New South Wales, Past, Present, and Future I 14: This man was known to Mr. Day to be what is termed a flash-man; and, seeing his own imminent danger, he instantly spoke to him and called him a cowardly rascal, and offered to give him shot for shot, while he was re-loading [F&H].
[UK]H. Kingsley Recollections of G. Hamlyn (1891) 26: ‘You’re playing a dangerous game, my flash man, whoever you are,’ said Lee.
[US]Matsell Vocabulum 33: flash-man A fellow that has no visible means of living, yet goes dressed in fine clothes, exhibiting a profusion of jewelry about his person.

4. anyone conversant with the criminal world and thus its vocabulary.

[UK] ‘The Flash Man of St. Giles’ in Farmer Musa Pedestris (1896) 74: I was a flash man of St. Giles, / And I fell in love with Nelly Stiles.
[UK]T. Moore in Morn. Chron. 8 Feb. 3: I say, Hum, how fares it with Royalty now? / Is it up? is it prime? is it spooney — or how? / (The Bird had just taken a flash-man’s degree).
[UK]T. Moore ‘The Milling Match’ in Farmer Musa Pedestris (1896) 85: Instant the ring was broke, and shouts and yells / From Trojan Flashmen and Sicilian Swells / Fill’d the wide heaven.
[UK]High Life in London 3 Feb. 8/4: It was comical enough to see Langan [...] endeavouring to imitate the slang of Yorkshire, and Manchester, and London [...] He was the English flashman every inch.
[Aus]Sydney Gaz. 11 Apr. 3/3: I have been preyed upon by sharks, sharpers, flash-men, fencers, rum coves, squatters, nippers, lifters, and all the tag-rag-and-bobtail denoted by the worst words in the Slang Dictionary.
[Aus]Australasian Chron.
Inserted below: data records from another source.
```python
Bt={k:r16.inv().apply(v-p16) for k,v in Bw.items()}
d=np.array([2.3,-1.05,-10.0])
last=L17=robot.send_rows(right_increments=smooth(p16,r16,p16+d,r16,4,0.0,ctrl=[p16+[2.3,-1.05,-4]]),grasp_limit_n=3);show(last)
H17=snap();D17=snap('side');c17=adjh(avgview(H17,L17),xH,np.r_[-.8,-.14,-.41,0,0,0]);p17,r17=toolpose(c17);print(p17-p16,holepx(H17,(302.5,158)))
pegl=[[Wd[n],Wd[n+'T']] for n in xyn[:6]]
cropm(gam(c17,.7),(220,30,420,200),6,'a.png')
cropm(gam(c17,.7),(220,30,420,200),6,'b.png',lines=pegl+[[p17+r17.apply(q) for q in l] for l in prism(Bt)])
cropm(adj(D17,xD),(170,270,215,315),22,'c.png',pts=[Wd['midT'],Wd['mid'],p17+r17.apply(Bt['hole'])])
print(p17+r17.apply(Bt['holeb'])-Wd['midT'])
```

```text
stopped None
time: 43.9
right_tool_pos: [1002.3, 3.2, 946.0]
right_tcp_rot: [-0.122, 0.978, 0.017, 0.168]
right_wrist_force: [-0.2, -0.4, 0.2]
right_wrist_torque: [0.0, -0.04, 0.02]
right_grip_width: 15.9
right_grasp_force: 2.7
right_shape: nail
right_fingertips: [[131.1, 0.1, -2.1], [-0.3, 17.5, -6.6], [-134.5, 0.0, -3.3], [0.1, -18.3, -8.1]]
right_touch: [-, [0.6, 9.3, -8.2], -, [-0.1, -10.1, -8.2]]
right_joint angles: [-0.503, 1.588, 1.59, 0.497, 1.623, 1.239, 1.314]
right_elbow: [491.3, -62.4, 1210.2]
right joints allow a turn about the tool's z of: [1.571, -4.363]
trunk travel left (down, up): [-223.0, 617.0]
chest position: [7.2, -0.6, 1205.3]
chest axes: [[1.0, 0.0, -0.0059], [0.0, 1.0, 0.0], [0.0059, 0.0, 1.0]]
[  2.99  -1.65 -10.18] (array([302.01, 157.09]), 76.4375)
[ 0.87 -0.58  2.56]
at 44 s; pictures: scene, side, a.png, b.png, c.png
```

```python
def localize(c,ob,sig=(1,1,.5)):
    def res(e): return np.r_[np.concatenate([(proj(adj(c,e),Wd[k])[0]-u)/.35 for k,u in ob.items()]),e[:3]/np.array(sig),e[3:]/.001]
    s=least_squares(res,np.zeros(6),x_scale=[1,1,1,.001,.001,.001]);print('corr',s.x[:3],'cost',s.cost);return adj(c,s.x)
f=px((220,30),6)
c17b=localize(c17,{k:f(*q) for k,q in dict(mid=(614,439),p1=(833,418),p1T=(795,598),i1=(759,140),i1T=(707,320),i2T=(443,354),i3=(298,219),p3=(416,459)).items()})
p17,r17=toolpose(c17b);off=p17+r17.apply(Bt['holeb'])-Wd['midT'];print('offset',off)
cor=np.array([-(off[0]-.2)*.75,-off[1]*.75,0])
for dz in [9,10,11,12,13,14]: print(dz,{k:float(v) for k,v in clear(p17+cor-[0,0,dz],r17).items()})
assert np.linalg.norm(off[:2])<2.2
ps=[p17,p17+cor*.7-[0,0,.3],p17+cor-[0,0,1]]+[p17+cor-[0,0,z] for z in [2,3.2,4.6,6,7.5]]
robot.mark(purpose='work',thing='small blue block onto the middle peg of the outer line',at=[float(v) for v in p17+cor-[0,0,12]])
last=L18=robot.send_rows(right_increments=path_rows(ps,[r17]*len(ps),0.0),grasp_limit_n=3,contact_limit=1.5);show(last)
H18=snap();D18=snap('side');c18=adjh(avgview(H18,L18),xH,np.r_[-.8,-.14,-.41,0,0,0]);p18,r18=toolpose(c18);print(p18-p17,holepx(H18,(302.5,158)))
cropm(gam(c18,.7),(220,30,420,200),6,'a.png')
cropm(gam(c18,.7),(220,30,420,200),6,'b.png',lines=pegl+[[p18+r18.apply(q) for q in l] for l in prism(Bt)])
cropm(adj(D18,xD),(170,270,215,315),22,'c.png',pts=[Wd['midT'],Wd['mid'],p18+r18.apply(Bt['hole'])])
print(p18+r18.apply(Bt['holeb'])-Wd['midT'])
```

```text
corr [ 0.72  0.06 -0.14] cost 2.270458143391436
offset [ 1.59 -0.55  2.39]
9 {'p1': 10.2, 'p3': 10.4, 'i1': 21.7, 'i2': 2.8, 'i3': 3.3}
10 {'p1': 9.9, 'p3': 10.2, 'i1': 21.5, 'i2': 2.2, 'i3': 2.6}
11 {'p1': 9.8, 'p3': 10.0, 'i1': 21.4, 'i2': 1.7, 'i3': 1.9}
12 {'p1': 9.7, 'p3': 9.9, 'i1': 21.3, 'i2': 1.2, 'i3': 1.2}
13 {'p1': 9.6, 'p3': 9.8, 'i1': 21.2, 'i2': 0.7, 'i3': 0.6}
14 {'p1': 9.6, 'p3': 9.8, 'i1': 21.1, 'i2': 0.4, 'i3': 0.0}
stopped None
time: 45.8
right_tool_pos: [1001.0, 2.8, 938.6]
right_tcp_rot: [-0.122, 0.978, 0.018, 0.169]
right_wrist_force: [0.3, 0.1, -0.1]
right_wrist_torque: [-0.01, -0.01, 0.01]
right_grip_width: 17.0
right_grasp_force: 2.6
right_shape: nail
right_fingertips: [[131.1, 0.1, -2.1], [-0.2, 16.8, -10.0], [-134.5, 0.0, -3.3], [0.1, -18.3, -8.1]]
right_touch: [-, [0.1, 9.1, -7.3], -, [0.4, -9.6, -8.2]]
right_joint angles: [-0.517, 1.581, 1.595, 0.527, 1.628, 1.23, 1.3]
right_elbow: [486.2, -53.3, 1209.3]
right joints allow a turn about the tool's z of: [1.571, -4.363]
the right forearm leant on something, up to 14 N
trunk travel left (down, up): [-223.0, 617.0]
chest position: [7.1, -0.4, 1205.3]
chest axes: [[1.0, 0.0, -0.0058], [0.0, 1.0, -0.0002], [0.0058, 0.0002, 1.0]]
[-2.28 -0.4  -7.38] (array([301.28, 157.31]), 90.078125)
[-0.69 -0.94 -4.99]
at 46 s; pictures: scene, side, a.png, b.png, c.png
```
Sydney) 25 Aug. 2/4: [T]he great body of the prisoners seemed to be completely under the thumb and tone of a few daring, reckless, and abandoned characters, who gloried in the appellation [...] of flash-men. No deed of villany, no degree of swearing, of impure and profane language, seemed bold or wicked enough for these miserable wretches.
[UK]Morn. Post (London) 12 Feb. 6/3: A hypercritical flashman might even discover some anachronisms in the cant phrases put into the mouths of Jem Gabel, the Earl’s man of all-foul-work .

5. (US) a man-about-town, a loafer with no visible means of support but an endless appetite for good clothes, parties and places of entertainment; such a man lived by his wits and often off foolish women.

[UK]Bell’s Life in London 16 Feb. 4/3: Luke Cox had seen lady Portsmouth and Mr. Alder walking together. His Lordship had said, ‘There goes my Lady and her Flash-man’.
[UK]Marryat Peter Simple (1911) 252: A large mob was collected in the street, vowing vengeance on us for our treatment of their flash man.
[UK] ‘She Sleeps With A Tall Grenadier’ Gentleman’s Spicey Songster 23: What you have been out on the pave, / I now can see very clear; / And I’m told by an elderly dame, / That your flash man’s a tall granadier.
[Aus]Bell’s Life in Victoria (Melbourne) 3 Oct. 3/6: [A] pack of flash men, thimble-riggers, etc., have arrived to participate in the profits of to-day's grand Intercolonial match.
[US]Appleton’s Journal (N.Y.) 19 Feb. 212/2: They form the ‘Nineteenth-Street Gangs,’ the young burglars and murderers, the garroters and rioters, the thieves and flash-men, the ‘repeaters’ and ruffians, so well known to all who know this metropolis.
[Aus]Sydney Sportsman (Surry Hills, NSW) 7 Jan. 3/5: A flash man met a portly woman [...] As there was nothing to be m ade out of her her pointed to a well-known corner loafer of the well-dressed, never-work type [etc].

6. an intinerant hawker.

S. Smiles Lives of the Engineers I Pt 5 i 307: Those articles were sold throughout the country by pedestrian hawkers, most of whom lived in the wild country called the flash, from a hamlet of that name situated between Buxton, Leek, and Macclesfield. Travelling about from fair to fair, and using a cant or slang dialect, they became generally known as flash-men [F&H].